In 2017, Saudi Arabia's Shura Council considered taxing remittances sent by foreign workers to their countries — $41 billion in 2021 — before withdrawing the proposal to avoid a backlash.

“Oman may choose to bring personal tax by linking it with permanent residency or other incentives to make it attractive,” Chaturvedi said. In 2021, Oman launched the Investor Residency Programme through which wealthy foreigners can secure long-term residency.

“People are hit by amnesia”

S&P Global Ratings expect Oman's personal income tax to be “introduced gradually, with a relatively low tax rate. The government is also planning to introduce offsetting measures.” 

Omanis interviewed by Al-Monitor said increasing taxation should come with greater political representation.  Many also gave priority to the need for reform and anti-corruption initiatives.

Policymakers are reluctant to introduce new taxes as citizens grew accustomed to a tax-free wage — GCC states agreed to implement value-added tax in 2016 but Qatar and Kuwait failed to do so. In 1950, Saudi Arabia attempted to introduce personal income tax on nationals and non-nationals, but the tax law was reformed six months later to exclude citizens and suspended for foreigners in 1975 as oil revenues grew and the Gulf kingdom needed foreign expertise.

“The social texture is almost common across the GCC region: the society is used to the welfare state, so in my opinion, we can expect a major shift in the region’s mindset,” the source from Oman’s National Program for Fiscal Balance said, in reference to the personal income tax.

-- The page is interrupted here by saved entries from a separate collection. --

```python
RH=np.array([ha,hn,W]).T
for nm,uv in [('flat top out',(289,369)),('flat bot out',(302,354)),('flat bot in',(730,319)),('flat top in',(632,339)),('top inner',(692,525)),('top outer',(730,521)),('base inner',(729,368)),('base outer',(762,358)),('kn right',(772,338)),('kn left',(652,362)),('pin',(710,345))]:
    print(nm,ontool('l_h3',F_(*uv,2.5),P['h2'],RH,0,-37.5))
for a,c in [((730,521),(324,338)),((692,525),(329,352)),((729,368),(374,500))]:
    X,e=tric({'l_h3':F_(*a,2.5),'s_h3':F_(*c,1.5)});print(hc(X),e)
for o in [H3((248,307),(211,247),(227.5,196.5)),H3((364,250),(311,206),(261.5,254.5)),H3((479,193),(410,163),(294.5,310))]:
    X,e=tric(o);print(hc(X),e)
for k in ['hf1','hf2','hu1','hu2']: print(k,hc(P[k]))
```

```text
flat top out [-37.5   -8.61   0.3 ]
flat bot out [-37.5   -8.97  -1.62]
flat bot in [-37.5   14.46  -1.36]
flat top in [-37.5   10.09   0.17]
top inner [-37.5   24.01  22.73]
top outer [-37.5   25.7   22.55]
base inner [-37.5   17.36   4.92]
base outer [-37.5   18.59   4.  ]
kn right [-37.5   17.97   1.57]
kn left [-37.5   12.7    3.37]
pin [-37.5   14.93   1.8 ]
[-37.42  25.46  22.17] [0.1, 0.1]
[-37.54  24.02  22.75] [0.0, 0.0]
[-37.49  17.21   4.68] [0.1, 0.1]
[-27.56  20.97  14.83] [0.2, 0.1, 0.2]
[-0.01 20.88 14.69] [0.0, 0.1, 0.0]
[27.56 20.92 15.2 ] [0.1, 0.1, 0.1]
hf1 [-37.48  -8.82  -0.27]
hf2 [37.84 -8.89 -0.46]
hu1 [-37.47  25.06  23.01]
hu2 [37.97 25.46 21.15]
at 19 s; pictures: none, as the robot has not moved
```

But this has not always been the case. Before the oil era, taxes were an integral part of Gulf societies’ fabric as trade and pearl diving dominated the local economy. “Since time immemorial, taxing was a norm in Gulf coastal towns,” said Bader Al-Saif, assistant professor of history at Kuwait University, including pearling season tax, customs duty, transit tax on goods re-exported, land taxes, tax on renting a shop, etc. 

In 1910, prominent pearl merchants left Kuwait for Bahrain after Mubarak Al-Sabah, Kuwait’s ruler at the time, hiked taxes to fund military ambitions.

“People are hit by amnesia because since oil discoveries in the 1930s we have seen a halt in taxation if you may,” Al-Saif told Al-Monitor. "The economic structure has been revamped completely and people were numbed as Gulf governments brought in the welfare state system."

Contributing financially to the common good is not alien to 21st-century citizens of GCC states, though. The Islamic Zakat is a religious contribution that has to be paid every year to support charitable purposes and poor or needy members of the society.

Al-Saif believes Gulf states’ oil-rent-driven exceptionalism will not last. “We are just like any other society and guess what, taxation has proven valuable as a way to organize the state-society relations worldwide. We tried it in the past, so it is not inventing rocket science.”